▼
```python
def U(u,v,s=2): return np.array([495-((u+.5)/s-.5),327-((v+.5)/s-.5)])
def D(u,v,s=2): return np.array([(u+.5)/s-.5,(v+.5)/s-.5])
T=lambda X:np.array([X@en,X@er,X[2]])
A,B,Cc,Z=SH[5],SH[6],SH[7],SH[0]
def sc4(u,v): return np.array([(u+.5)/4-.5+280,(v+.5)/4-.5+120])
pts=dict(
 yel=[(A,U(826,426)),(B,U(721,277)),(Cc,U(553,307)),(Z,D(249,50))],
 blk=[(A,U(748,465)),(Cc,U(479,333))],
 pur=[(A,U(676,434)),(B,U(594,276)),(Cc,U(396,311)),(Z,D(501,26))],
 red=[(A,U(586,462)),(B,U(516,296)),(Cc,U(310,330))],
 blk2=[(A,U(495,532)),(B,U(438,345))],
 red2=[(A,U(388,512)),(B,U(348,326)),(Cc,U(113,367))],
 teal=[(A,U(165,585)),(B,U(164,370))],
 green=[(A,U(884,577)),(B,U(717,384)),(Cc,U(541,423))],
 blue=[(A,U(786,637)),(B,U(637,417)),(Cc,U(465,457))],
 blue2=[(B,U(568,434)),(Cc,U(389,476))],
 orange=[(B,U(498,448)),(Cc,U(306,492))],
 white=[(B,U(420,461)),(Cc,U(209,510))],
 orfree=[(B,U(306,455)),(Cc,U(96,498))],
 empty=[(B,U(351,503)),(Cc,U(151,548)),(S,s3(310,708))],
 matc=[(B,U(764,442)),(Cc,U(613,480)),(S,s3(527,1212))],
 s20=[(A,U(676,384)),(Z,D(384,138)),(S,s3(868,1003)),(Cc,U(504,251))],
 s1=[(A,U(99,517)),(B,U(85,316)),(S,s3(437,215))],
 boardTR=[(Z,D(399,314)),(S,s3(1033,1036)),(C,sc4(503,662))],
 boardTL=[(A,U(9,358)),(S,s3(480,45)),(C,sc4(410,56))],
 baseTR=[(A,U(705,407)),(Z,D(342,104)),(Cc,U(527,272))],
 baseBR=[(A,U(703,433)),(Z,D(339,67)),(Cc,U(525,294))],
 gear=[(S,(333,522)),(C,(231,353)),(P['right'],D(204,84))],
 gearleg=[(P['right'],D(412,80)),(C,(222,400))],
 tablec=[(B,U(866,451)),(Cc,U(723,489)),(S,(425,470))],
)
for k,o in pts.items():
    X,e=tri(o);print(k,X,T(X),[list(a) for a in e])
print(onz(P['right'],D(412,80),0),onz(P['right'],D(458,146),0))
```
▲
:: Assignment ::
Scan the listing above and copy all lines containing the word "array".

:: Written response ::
def U(u,v,s=2): return np.array([495-((u+.5)/s-.5),327-((v+.5)/s-.5)])
def D(u,v,s=2): return np.array([(u+.5)/s-.5,(v+.5)/s-.5])
T=lambda X:np.array([X@en,X@er,X[2]])
def sc4(u,v): return np.array([(u+.5)/4-.5+280,(v+.5)/4-.5+120])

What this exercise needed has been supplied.